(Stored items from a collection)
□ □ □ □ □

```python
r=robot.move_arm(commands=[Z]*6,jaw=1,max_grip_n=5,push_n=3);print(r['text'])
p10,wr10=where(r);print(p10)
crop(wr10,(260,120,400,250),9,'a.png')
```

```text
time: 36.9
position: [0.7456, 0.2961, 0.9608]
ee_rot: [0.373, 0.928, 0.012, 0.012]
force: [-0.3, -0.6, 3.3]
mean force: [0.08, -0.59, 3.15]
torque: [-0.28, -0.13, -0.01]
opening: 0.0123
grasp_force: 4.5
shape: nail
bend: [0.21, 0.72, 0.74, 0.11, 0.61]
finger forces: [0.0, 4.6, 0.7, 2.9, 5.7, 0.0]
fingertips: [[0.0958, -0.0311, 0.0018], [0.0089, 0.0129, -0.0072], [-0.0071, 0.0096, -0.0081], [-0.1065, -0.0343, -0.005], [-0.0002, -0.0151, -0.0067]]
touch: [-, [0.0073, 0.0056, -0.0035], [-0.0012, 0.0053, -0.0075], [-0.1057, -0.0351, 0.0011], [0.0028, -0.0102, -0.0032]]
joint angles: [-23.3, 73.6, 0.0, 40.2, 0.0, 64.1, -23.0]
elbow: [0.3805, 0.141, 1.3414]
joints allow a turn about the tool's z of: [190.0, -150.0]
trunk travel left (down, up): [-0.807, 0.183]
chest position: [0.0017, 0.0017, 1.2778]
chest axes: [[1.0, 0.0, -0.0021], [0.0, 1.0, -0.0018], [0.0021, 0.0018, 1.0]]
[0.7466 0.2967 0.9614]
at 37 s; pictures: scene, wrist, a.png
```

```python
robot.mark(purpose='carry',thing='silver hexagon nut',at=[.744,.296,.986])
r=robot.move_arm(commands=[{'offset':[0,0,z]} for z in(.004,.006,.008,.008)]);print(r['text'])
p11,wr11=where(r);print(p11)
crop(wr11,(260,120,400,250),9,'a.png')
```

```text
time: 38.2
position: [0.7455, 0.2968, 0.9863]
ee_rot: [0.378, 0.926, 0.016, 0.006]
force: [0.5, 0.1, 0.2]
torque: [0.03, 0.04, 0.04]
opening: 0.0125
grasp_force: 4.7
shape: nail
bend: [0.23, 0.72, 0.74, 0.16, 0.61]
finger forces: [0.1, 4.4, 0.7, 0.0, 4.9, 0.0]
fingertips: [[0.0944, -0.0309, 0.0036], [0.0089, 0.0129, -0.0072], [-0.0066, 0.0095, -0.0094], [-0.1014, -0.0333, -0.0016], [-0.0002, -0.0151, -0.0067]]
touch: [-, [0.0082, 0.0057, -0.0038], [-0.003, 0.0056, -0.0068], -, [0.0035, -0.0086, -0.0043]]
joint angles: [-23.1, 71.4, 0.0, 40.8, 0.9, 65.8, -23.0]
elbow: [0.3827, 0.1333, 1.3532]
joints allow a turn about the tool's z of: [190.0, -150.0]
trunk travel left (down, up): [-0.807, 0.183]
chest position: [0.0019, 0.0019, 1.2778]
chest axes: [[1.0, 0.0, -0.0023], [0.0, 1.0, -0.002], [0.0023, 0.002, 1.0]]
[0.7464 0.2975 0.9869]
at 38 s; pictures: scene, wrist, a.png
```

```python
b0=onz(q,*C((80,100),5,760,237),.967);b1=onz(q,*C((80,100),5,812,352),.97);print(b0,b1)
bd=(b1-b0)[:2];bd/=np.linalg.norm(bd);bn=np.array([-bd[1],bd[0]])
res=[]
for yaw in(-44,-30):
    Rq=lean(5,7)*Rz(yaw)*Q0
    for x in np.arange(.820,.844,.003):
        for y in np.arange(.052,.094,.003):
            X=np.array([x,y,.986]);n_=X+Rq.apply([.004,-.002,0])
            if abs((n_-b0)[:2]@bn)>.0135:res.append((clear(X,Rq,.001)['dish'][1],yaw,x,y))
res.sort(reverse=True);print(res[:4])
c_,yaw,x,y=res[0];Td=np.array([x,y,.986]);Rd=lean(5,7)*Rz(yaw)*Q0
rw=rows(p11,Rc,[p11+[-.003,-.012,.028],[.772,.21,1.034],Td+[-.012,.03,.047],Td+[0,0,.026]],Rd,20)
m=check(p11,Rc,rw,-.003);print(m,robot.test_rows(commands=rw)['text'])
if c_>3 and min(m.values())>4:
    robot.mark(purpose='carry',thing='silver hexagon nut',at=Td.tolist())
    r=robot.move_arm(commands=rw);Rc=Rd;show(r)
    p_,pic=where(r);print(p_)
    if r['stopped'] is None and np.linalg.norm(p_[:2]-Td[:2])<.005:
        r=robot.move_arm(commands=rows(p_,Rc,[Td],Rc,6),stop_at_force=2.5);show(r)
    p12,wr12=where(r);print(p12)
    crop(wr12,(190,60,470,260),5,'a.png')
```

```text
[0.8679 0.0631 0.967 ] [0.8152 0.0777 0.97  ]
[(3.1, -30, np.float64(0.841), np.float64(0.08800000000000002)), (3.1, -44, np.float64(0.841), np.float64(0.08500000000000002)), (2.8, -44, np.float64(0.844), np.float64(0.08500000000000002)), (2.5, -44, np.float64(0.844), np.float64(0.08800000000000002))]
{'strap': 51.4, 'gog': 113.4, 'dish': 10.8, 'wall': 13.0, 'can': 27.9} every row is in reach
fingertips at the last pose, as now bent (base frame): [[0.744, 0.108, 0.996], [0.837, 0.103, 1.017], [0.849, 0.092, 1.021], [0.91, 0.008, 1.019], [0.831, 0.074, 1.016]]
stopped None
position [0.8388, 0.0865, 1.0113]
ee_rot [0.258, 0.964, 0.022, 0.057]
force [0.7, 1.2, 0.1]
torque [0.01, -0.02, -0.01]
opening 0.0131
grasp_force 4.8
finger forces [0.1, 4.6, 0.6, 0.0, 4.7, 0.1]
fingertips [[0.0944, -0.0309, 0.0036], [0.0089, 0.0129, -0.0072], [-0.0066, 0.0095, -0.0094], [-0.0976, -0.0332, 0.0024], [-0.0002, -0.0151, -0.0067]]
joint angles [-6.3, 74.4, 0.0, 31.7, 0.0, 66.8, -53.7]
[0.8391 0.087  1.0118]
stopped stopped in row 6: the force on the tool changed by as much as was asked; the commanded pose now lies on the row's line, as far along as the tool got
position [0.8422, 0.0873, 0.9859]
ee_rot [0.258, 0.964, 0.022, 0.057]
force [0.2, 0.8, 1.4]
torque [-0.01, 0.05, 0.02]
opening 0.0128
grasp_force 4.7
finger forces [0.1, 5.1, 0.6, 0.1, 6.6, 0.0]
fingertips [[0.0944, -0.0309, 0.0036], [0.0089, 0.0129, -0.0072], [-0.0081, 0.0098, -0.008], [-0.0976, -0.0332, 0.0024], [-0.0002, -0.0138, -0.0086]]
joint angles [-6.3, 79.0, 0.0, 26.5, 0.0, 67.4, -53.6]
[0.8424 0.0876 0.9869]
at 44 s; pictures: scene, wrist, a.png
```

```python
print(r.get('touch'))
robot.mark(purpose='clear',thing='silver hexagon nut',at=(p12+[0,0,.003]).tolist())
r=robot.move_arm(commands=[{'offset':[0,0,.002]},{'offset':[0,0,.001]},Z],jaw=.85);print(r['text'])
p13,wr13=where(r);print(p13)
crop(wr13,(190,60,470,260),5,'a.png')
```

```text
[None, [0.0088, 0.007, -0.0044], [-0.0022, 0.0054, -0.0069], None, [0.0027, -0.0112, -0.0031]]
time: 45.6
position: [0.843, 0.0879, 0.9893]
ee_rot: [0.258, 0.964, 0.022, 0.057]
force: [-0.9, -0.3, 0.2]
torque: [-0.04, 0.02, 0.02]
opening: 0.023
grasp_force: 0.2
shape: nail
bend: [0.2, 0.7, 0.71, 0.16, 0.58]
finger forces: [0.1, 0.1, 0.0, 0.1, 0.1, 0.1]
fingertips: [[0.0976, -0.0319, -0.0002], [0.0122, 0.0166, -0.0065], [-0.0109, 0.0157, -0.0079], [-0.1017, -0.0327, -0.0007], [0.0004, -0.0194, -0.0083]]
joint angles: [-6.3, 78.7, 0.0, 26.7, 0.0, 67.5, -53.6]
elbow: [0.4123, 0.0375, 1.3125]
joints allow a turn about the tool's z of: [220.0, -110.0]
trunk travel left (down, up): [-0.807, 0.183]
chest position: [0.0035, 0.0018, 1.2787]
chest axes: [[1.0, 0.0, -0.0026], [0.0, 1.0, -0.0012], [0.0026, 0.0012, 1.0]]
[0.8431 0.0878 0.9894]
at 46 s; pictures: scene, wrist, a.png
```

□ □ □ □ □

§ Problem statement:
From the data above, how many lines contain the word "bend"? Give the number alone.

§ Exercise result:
3